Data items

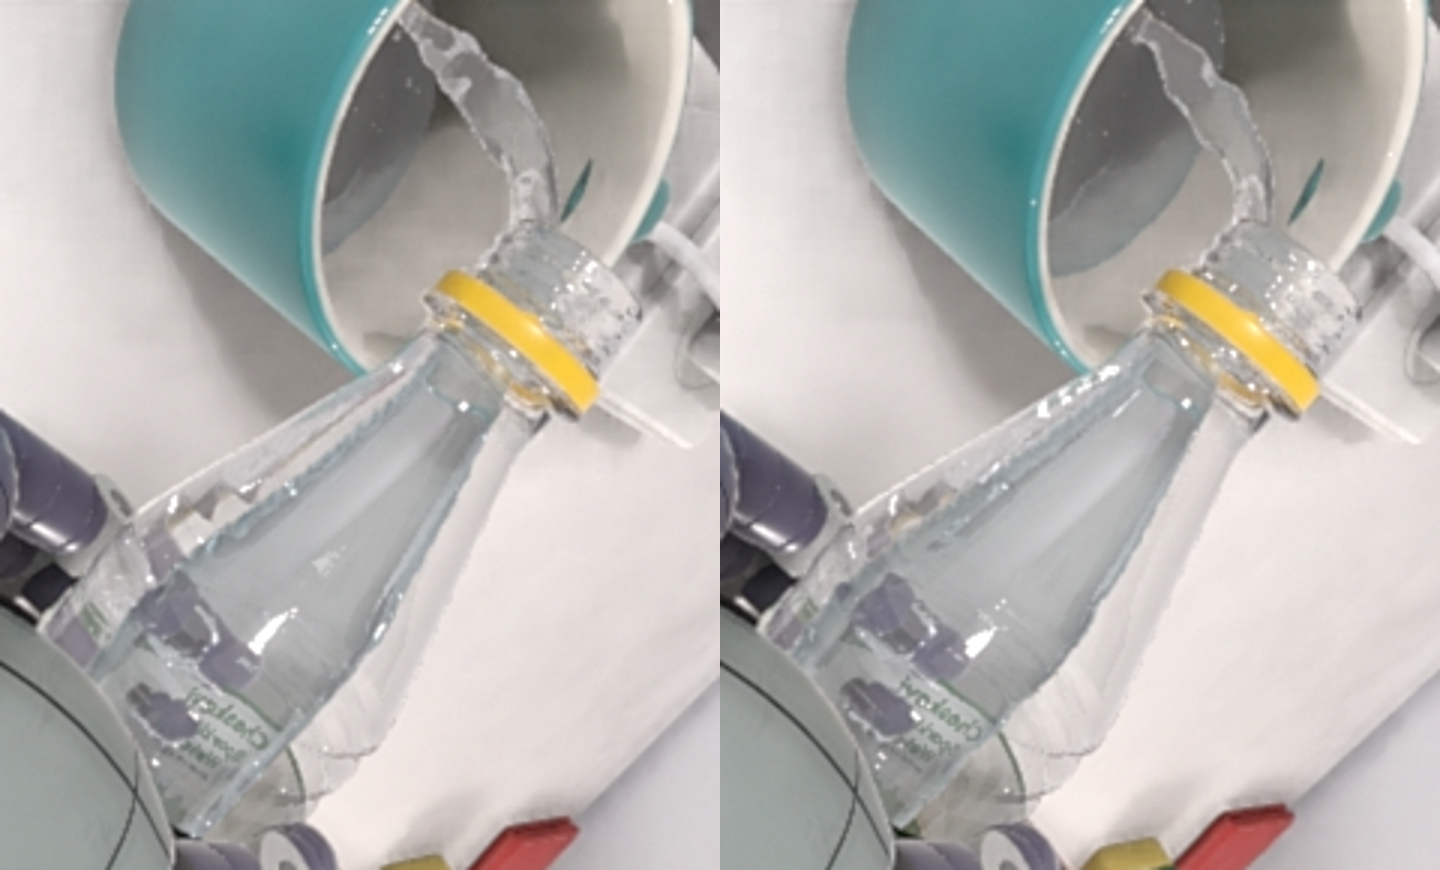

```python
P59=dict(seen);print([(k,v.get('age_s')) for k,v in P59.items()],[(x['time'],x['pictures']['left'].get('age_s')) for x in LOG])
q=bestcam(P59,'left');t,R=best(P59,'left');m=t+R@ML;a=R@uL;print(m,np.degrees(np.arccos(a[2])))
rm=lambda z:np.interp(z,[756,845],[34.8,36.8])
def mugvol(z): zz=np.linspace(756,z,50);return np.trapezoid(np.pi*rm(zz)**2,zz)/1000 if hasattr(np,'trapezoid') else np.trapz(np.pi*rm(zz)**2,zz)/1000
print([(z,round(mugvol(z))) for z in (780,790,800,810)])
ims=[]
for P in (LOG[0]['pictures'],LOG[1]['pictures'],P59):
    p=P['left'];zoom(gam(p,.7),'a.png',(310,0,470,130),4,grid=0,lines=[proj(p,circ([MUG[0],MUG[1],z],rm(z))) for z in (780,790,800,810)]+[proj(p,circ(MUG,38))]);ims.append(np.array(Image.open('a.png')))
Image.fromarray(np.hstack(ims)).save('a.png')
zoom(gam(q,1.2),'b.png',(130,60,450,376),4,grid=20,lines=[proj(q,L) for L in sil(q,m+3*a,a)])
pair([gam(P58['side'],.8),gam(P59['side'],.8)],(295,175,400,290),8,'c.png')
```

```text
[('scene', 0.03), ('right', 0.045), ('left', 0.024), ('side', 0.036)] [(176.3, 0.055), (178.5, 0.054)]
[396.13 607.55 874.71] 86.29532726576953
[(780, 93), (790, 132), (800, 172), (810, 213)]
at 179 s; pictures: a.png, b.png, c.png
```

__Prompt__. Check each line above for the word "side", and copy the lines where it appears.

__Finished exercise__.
pair([gam(P58['side'],.8),gam(P59['side'],.8)],(295,175,400,290),8,'c.png')
[('scene', 0.03), ('right', 0.045), ('left', 0.024), ('side', 0.036)] [(176.3, 0.055), (178.5, 0.054)]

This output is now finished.